If you don’t remember the Play-Doh Fuzzy-Pumper Barber Shop toy, basically it involved a "chair" that
Big Jim and the Big Jim Camper
- The seventies were a time of war and war protest. Conscientious parents decided that they didn’t want to raise a generation of children geared toward violence. As a result, G.I. Joe fell out of favor.
As an alternative, Mattell launched the Big Jim line. Jim, you see, didn’t carry guns or fight in unwinnable wars in former French colonies. No, no. Jim spent his days working his muscles at, I can only assume, the Y.M.C.A. and trying on different colors of short-shorts.
Every Jim figure had a button on his back that, when pressed, allowed him to flex his arm and show off his bulging muscles to his friends, like Big Josh.
The most coveted item in the Big-Jim line was the Big-Jim Adventure Camper. Yes, with the Camper, Big Jim and Big Josh could get out in the wild together – just the two of them.

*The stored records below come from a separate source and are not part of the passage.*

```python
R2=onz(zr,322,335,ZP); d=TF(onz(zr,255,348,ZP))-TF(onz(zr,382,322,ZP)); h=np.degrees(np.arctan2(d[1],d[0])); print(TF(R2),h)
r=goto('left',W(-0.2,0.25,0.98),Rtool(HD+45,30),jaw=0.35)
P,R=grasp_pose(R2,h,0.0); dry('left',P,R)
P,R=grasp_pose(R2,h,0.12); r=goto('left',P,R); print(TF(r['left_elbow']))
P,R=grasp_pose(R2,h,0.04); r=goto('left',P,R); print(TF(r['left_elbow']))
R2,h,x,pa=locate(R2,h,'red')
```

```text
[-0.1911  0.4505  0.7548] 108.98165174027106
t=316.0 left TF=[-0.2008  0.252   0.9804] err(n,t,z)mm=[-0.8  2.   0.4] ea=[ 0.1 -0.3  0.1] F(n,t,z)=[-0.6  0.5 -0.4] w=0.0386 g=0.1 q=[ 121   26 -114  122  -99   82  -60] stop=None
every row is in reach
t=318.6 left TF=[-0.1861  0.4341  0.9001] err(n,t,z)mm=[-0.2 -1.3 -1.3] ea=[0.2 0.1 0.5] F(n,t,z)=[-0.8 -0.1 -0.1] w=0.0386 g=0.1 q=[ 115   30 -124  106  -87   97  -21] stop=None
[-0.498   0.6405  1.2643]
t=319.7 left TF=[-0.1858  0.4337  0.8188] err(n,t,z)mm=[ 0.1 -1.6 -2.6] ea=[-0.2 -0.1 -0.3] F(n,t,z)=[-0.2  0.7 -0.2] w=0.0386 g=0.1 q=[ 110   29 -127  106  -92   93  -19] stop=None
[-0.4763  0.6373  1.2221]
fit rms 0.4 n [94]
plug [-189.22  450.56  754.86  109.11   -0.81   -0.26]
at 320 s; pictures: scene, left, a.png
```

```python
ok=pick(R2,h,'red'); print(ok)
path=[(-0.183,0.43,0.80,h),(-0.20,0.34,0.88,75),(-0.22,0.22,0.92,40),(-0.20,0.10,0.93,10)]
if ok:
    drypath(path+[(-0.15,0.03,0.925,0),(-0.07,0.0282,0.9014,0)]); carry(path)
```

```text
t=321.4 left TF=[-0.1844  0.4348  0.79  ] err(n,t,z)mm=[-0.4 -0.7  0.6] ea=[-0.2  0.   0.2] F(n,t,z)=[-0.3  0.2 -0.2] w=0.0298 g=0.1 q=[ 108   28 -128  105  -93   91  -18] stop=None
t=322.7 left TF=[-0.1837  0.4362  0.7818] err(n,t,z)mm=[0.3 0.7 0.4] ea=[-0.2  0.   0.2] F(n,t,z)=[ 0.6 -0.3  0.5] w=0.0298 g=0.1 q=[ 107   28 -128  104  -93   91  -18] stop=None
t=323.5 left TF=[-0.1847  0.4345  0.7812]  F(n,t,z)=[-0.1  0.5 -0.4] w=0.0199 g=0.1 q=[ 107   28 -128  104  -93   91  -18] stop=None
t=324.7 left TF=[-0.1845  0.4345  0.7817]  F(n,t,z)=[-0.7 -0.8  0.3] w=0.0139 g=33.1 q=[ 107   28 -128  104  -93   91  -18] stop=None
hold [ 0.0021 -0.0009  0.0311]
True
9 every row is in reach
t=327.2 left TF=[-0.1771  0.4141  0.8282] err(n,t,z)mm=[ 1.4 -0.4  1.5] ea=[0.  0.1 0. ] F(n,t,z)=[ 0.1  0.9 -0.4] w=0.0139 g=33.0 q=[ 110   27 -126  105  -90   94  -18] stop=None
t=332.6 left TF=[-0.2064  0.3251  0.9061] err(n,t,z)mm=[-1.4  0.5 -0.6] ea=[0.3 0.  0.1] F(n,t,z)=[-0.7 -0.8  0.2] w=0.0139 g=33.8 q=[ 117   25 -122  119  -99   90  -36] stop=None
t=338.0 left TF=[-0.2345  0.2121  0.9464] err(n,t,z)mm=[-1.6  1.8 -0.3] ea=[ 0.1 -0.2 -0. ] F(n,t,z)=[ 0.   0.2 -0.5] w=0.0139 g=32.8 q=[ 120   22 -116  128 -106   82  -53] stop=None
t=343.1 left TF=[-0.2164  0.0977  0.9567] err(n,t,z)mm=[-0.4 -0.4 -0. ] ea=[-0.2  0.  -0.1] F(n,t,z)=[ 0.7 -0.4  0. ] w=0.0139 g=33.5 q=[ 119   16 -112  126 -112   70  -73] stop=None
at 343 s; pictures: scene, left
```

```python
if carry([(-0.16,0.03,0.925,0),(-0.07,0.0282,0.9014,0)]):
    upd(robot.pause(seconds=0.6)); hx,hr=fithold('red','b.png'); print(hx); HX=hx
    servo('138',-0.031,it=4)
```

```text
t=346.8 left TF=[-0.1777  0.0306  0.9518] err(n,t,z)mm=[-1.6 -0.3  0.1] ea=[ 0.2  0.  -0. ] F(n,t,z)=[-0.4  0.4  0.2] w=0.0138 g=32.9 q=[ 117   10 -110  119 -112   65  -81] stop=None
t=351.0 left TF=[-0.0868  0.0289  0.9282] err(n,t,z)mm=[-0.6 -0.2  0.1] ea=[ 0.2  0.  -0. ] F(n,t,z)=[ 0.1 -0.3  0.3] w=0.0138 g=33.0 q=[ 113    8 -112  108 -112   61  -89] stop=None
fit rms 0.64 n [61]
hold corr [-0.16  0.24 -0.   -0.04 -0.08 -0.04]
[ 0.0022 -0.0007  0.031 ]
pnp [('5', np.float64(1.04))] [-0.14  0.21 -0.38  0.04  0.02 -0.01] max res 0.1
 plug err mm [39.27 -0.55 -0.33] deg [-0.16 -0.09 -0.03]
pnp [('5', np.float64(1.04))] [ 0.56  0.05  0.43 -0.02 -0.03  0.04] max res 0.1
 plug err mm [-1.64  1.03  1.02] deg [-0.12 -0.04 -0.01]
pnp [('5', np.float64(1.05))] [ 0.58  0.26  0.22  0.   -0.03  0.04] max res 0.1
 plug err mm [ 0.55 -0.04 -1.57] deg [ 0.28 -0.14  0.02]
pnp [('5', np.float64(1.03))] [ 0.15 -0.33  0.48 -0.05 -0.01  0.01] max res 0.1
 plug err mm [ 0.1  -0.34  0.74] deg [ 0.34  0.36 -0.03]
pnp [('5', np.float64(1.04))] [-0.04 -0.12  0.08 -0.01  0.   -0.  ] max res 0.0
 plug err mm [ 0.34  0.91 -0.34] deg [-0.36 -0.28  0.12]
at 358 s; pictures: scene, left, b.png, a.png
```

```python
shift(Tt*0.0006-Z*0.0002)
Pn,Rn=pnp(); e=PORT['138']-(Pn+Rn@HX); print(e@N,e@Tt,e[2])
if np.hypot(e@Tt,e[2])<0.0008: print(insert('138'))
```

While in the woods, where they went together – alone, they could do all sorts of manly activities. Big Jim could go fishing, for instance. After he brought a couple of trout back to camp, Big Josh could cook a nice meal for the two of them. They could talk about nature while they ate, without their shirts on.
Afterwards, they could go swimming together. Heck – Given that there weren’t any girls around (actually, there weren't any women in the entire Big Jim universe), Big Jim and Big Josh wouldn’t need to wear swimming trunks. It was just a couple of guys – you know, doing guy things together – alone – in the woods – and naked.
Well, you get the general idea why I wanted the Big Jim Camper. Sigh – So young, yet so pervvy.